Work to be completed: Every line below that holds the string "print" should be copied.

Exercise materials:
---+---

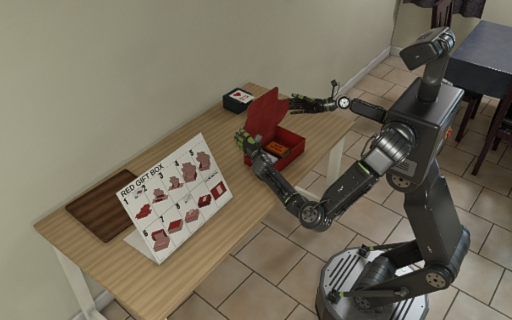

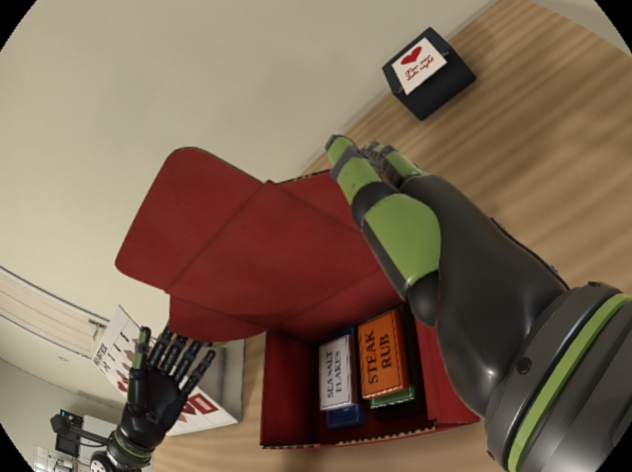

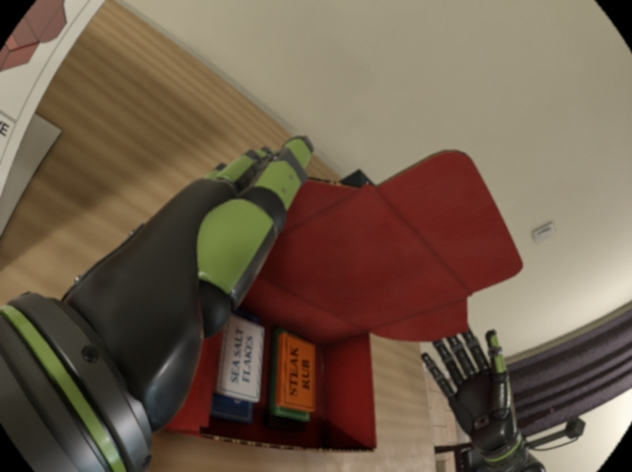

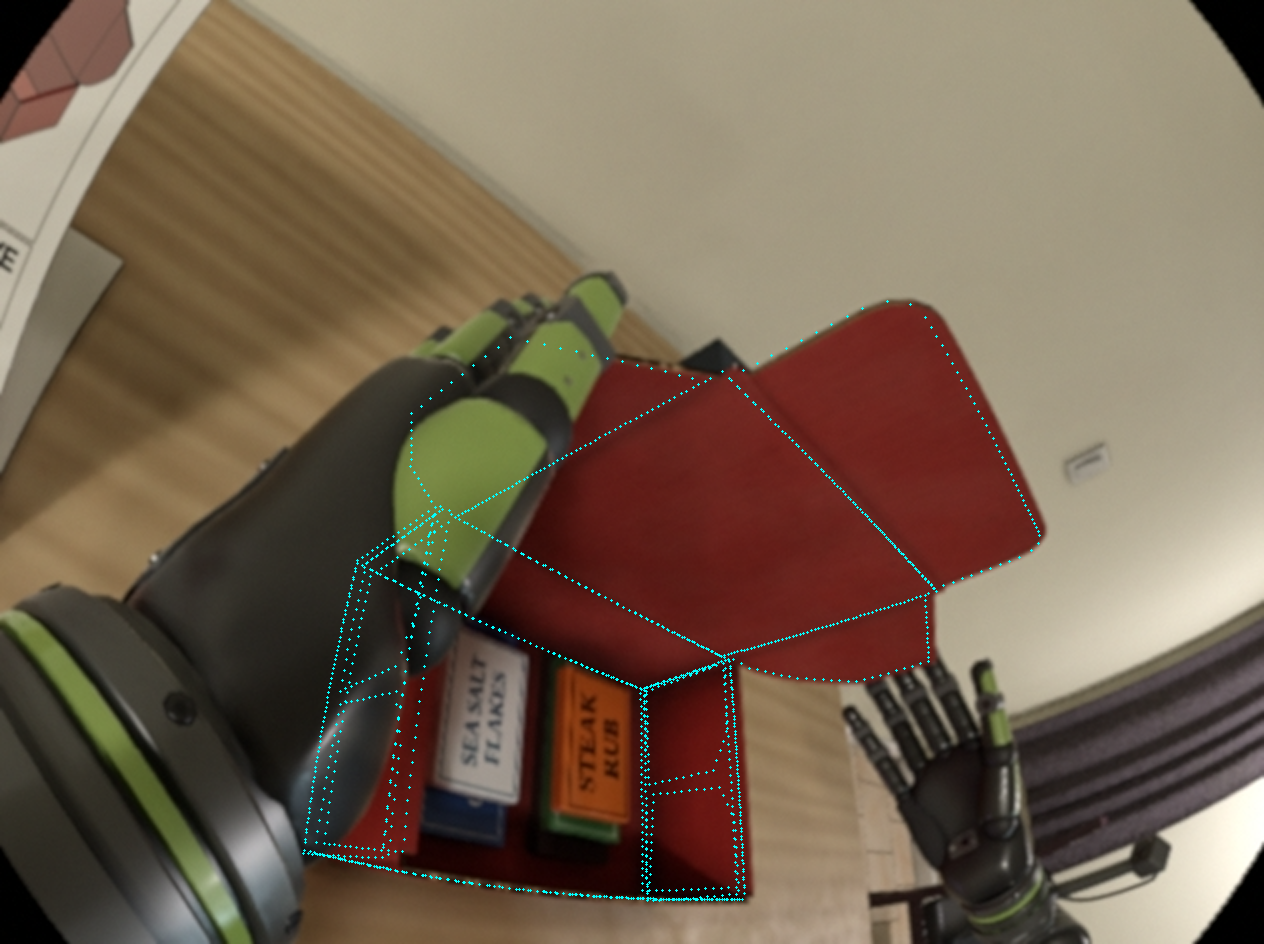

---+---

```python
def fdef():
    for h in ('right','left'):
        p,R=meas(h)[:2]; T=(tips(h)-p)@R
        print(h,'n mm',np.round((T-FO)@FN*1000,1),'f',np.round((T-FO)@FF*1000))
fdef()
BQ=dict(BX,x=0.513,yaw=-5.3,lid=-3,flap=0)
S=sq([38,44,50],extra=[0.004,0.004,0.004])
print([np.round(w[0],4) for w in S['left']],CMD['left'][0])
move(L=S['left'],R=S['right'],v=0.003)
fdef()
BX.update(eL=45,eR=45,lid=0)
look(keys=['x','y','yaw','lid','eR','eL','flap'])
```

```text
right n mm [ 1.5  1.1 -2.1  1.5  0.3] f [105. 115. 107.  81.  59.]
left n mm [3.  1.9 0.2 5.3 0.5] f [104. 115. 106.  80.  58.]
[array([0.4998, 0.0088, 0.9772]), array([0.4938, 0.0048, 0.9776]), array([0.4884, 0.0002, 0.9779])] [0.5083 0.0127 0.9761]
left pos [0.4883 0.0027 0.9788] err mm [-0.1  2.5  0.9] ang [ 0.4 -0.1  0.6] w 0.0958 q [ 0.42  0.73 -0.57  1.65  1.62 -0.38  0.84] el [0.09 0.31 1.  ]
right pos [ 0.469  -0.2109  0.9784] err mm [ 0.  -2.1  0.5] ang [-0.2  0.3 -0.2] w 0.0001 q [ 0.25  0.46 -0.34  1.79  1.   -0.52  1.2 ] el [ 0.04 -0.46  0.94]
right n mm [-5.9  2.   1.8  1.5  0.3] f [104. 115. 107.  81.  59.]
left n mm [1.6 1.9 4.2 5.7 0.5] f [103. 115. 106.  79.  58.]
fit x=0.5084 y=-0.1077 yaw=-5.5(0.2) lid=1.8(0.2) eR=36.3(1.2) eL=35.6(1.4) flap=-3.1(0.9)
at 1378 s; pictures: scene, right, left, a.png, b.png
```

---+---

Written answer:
        print(h,'n mm',np.round((T-FO)@FN*1000,1),'f',np.round((T-FO)@FF*1000))
print([np.round(w[0],4) for w in S['left']],CMD['left'][0])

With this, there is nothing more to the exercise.